Thank you Carly for choosing my quote! And thank you both for creating such a beautiful line.
Tuesday, October 25, 2011
Sunday evening (October 16th) we stopped in Merrillville, IN to stay the night. In the morning, we stopped at a nearby McDonald’s so that I could meet up with my friend and fellow BLM, Dana. I actually met Dana through The Midnight Orange FB page. While we waited for her to arrive, we got some hashbrowns. Once Dana arrived we talked for a bit before it was time to hit the road again. It was so great to meet her! I just love meeting my online friends. Thanks for meeting up with me, Dana!
Wouldn’t it be nice to have my own private jet so that I could travel around the country meeting all my BLM friends!! That would be so awesome!
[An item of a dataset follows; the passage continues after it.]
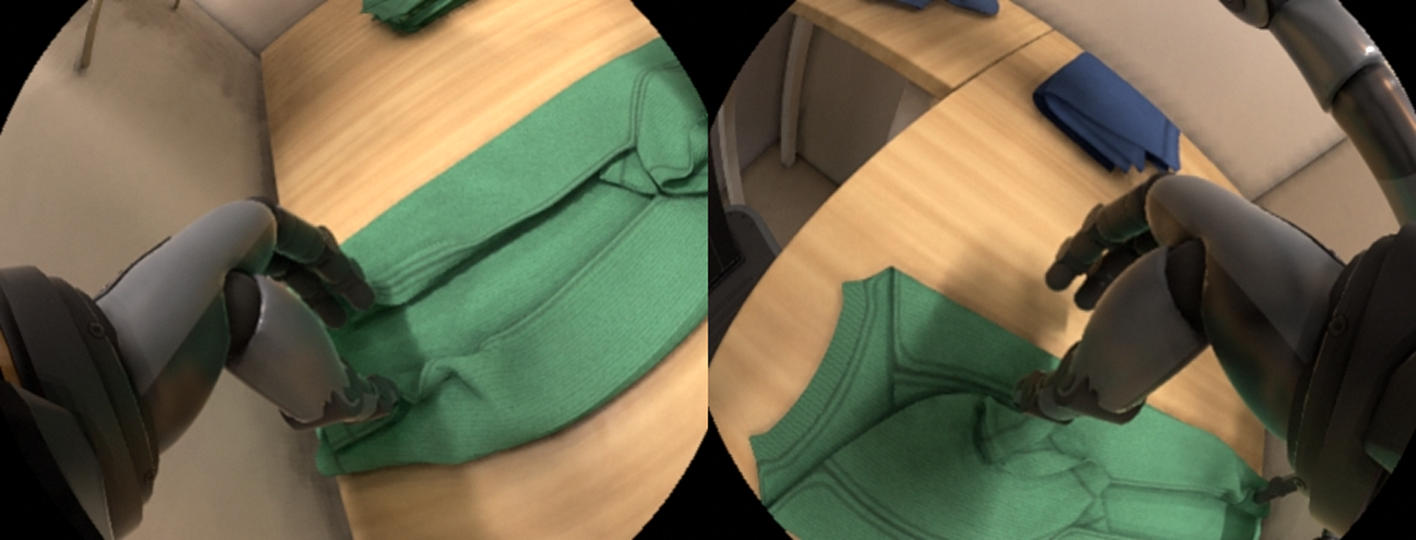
My work allows for up to 5 days off for bereavement. If I hadn't had my maternity leave for Carleigh to be off 6 weeks I don't know how I would've handled going back to work so soon. I don't believe I would have been in any shape to go back just 5 days after losing my child. So please help out!!
Monday, October 24, 2011
On Saturday, October 15th we had the lunch that was at another church and was catered by a place called Meatheads. We had BBQ pulled pork and some other things and it was quite good! Of course, Kyndra didn’t eat anything. She’s always picky! The girls did enjoy running around the gym and playing. (Kyndra was playing with the stones she took from our hotel’s landscaping.)
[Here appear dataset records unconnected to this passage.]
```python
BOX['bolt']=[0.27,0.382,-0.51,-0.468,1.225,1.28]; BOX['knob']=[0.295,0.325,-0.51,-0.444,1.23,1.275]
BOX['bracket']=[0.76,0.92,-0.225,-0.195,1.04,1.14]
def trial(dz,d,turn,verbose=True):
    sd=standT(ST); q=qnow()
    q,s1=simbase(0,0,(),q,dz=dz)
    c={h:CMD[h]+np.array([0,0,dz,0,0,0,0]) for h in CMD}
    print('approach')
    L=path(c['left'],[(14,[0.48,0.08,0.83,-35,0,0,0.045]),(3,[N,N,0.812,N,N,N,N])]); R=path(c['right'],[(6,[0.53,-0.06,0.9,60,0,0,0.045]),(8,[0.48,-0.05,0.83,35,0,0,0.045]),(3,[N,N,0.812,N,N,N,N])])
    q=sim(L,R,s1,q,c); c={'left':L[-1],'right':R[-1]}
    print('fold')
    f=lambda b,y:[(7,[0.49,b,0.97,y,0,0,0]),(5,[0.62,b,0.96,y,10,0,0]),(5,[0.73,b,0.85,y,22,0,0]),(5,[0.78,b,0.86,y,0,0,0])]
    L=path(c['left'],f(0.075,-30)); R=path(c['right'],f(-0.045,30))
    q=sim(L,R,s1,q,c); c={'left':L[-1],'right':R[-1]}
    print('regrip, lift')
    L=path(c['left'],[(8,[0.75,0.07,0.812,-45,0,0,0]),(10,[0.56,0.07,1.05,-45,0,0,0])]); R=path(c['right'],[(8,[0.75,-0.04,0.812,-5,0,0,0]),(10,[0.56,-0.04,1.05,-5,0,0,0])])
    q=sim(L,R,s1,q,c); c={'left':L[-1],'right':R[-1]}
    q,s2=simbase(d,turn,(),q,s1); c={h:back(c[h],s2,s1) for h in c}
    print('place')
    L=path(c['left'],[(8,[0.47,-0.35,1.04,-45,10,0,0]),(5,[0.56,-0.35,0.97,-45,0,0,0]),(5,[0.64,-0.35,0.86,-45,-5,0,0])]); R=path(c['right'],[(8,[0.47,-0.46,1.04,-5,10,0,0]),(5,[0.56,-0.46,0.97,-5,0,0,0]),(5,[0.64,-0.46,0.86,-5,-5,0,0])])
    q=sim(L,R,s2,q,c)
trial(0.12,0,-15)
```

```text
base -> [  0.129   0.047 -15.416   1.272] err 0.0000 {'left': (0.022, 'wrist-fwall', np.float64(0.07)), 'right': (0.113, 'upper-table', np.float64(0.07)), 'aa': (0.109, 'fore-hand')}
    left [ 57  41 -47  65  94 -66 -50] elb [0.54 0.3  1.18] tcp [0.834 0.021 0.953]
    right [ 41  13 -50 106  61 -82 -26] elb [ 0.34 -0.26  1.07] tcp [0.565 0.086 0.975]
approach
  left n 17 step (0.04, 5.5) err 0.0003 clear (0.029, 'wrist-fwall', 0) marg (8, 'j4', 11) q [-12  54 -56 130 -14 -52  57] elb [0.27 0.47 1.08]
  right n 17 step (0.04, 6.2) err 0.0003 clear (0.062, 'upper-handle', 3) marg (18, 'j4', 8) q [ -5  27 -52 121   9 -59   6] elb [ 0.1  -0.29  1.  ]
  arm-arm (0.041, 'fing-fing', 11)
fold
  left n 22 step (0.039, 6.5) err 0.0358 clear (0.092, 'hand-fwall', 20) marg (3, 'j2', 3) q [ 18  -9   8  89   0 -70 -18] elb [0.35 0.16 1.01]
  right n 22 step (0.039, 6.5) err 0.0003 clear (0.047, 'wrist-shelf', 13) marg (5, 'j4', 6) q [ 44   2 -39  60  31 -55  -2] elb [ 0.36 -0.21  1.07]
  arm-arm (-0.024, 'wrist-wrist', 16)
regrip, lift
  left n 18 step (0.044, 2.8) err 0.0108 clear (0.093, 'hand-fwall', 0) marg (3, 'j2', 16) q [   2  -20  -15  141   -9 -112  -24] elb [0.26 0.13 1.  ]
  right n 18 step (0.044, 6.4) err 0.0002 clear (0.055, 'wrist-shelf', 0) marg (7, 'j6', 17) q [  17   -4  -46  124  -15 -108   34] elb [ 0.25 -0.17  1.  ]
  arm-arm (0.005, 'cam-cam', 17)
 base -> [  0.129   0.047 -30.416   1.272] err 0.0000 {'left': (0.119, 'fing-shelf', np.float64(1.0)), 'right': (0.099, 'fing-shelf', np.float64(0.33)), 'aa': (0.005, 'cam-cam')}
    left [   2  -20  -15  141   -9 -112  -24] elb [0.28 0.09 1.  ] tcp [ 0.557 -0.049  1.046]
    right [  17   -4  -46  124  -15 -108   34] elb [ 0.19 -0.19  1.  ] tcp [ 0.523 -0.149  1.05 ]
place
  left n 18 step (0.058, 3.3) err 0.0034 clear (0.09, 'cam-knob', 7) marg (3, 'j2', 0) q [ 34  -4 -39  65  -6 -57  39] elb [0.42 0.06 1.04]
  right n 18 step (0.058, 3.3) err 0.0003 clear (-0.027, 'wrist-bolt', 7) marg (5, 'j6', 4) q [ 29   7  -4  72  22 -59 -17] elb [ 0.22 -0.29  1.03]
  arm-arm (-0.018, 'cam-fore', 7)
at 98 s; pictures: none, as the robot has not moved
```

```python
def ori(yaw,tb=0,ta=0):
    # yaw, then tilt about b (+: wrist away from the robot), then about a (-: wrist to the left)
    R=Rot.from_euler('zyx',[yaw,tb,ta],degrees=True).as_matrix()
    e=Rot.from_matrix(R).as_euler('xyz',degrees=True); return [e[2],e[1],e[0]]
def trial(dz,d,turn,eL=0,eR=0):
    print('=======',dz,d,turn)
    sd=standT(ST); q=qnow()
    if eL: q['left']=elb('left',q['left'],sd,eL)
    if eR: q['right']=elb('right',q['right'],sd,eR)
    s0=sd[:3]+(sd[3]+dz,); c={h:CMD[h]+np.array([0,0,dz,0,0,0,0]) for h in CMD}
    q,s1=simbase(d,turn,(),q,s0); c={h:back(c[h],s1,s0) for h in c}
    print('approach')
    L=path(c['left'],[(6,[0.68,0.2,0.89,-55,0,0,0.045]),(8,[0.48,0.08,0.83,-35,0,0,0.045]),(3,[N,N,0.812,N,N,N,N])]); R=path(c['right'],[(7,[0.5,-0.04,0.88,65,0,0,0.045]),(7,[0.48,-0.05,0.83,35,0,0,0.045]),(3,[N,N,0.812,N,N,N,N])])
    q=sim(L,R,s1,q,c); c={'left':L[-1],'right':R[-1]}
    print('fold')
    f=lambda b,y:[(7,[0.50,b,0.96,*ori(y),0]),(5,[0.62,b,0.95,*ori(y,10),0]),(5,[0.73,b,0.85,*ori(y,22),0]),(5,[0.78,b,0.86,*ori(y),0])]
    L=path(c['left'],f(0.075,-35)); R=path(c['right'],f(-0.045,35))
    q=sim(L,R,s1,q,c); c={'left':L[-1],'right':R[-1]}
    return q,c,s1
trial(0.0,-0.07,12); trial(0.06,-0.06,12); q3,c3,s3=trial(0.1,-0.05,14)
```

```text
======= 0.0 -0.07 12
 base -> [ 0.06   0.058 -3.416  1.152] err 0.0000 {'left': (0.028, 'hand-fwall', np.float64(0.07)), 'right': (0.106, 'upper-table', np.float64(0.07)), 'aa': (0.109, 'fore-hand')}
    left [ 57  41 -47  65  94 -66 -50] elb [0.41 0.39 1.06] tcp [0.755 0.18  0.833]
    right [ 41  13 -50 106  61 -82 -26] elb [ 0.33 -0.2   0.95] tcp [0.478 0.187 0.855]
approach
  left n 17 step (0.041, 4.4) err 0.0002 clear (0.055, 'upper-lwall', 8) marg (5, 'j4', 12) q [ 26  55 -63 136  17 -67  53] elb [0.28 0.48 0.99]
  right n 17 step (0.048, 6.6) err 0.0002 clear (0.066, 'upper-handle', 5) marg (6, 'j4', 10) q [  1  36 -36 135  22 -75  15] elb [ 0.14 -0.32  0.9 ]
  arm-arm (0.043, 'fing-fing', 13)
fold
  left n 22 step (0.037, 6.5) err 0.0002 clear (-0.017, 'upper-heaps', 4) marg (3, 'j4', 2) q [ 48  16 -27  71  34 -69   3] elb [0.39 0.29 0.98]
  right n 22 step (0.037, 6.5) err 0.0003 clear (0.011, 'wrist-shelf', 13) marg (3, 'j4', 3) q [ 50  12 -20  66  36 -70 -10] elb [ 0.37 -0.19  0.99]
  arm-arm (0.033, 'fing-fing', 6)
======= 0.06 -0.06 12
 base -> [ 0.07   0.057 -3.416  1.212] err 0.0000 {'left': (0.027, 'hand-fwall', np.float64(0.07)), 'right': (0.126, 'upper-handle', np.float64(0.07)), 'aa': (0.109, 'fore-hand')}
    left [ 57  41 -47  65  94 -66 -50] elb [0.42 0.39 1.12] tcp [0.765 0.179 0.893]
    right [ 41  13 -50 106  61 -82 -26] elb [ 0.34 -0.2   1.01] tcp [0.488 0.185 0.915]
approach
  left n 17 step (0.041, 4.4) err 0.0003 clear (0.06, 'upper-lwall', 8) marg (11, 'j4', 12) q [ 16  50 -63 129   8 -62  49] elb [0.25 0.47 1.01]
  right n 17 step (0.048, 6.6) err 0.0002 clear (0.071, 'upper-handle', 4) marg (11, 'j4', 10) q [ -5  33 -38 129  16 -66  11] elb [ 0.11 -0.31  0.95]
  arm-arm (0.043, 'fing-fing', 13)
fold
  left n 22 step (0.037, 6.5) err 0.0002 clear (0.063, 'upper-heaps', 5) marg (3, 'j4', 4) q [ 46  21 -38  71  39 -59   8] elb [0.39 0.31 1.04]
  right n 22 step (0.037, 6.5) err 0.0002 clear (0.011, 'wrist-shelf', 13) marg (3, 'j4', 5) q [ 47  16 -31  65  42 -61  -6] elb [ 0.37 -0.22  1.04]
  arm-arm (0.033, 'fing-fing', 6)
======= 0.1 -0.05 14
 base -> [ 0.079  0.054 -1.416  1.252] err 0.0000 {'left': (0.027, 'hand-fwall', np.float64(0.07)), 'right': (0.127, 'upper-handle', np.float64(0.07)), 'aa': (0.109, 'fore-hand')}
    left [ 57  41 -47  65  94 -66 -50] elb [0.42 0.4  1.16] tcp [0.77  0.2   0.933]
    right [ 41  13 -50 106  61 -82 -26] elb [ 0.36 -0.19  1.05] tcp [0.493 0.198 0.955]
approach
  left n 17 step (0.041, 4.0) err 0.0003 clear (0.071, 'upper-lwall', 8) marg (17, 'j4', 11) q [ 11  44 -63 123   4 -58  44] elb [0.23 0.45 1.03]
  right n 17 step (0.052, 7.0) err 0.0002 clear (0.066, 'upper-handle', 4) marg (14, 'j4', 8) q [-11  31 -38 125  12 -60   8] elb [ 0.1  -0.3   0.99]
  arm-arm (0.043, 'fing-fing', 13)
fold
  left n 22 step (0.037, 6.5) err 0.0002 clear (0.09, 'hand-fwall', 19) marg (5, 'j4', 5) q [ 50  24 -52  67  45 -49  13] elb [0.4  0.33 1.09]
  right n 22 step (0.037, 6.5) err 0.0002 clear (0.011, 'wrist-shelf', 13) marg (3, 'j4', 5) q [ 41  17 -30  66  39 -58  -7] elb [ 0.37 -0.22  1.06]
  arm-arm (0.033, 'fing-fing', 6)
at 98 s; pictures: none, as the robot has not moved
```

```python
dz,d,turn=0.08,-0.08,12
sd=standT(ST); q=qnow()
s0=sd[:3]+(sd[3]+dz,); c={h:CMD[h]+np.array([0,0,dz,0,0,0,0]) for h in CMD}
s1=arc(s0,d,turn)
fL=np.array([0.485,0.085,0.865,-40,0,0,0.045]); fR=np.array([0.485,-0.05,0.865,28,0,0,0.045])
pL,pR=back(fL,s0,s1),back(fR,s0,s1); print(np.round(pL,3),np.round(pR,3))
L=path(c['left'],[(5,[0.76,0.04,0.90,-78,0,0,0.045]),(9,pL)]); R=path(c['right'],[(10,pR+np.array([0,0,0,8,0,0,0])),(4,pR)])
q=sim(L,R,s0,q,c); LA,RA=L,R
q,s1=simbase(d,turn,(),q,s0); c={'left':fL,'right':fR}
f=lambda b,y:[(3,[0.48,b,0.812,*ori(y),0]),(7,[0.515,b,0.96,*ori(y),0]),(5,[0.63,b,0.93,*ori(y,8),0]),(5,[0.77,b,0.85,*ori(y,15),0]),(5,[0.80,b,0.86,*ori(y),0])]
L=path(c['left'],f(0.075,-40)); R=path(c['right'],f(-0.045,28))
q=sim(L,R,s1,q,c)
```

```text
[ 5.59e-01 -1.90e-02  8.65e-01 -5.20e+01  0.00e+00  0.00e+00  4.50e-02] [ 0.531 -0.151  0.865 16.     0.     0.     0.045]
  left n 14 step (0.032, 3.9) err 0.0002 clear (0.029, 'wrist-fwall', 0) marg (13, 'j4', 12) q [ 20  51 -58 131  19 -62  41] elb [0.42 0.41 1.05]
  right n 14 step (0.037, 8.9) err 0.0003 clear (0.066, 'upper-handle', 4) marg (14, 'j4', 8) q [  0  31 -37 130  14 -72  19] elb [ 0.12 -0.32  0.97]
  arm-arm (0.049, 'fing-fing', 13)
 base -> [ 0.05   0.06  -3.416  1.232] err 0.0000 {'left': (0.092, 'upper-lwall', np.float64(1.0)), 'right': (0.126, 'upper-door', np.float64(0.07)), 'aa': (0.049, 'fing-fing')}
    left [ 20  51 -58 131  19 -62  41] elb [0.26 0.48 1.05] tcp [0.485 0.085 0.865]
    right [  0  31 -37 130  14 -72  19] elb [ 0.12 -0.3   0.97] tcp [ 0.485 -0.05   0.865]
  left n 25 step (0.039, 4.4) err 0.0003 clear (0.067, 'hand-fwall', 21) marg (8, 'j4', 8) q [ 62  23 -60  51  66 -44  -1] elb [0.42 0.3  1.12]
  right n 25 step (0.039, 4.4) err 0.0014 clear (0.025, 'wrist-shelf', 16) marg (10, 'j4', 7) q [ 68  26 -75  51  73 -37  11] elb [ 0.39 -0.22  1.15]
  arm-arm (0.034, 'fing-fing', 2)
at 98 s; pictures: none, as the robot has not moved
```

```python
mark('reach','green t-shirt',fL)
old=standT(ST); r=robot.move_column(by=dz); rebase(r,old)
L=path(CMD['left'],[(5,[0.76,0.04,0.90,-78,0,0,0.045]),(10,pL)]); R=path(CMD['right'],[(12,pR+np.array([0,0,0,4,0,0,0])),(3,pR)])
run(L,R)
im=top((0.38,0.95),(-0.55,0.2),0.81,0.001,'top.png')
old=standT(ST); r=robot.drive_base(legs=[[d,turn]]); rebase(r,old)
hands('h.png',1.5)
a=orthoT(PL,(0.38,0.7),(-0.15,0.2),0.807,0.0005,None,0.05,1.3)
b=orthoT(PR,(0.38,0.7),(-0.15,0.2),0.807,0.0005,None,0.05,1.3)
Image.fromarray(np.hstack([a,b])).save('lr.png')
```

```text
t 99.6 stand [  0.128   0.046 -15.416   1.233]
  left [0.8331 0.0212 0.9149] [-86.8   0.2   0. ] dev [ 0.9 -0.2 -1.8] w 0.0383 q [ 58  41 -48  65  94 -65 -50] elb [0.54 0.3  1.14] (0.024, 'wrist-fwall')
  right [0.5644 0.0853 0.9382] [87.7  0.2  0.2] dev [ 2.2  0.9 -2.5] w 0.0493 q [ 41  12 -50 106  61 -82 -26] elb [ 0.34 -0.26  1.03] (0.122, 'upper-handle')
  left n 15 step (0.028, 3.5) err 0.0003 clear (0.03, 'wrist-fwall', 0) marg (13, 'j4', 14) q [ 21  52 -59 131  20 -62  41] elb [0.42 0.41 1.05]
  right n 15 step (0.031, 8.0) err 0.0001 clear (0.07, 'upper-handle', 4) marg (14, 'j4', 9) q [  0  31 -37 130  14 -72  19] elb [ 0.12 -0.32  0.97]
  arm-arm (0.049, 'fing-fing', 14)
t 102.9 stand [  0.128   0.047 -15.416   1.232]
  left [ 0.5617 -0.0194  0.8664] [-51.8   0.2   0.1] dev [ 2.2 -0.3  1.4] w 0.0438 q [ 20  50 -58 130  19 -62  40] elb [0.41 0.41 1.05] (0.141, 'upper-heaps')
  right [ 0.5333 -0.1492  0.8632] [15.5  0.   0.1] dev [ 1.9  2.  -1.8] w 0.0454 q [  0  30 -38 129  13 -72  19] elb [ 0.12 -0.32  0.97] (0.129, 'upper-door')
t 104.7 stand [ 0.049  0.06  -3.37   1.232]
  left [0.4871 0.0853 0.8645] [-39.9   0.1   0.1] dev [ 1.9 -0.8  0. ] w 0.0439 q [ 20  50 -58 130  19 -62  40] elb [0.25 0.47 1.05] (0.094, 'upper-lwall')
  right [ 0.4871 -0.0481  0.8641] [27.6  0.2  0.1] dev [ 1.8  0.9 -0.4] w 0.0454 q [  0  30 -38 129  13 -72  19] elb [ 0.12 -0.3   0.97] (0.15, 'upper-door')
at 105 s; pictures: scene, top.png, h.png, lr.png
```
Here is the pamphlet from the memorial that evening. I unfolded it and scanned it. You can click to make larger.
The first event of the evening was at Levee Park in Red Wing, MN. We had a balloon release there.
The next event was the lantern lighting at Central Park in Red Wing. Once we arrived we enjoyed listening to some songs.
Not long after the ceremony started everyone went up and lit them. I got both a lantern and a luminary for my babies Jordan and Carleigh.
I really like this photo that Heather’s daughter took.
Towards the end of the ceremony it was time for the speakers, which meant it was my turn!! I admit, I was definitely nervous. I have never spoken in front of anyone sharing our story of Carleigh. Anthony says he could tell I was nervous but I eventually settled into a good rhythm. It prolly didn’t help that I was a little chilly! The air wasn’t real cold but there was a crisp breeze that evening. A couple parts I got a little teary but I made it through! I’m so glad that I got to share.
After I shared my story it was Amanda’s turn and then Sherokee Isle spoke. If you’re not familiar with her she wrote the book Empty Arms: Coping After Miscarriage, Stillbirth, and Infant Death. I haven’t read the book but I am sure it is good. She was good at speaking and we were all glad that she had decided to join us that evening and speak. I even got to speak with her after everything was over and I felt better when she said I did a good job speaking.
Wanted to share also a pamphlet about the support offered by Anchored By Hope.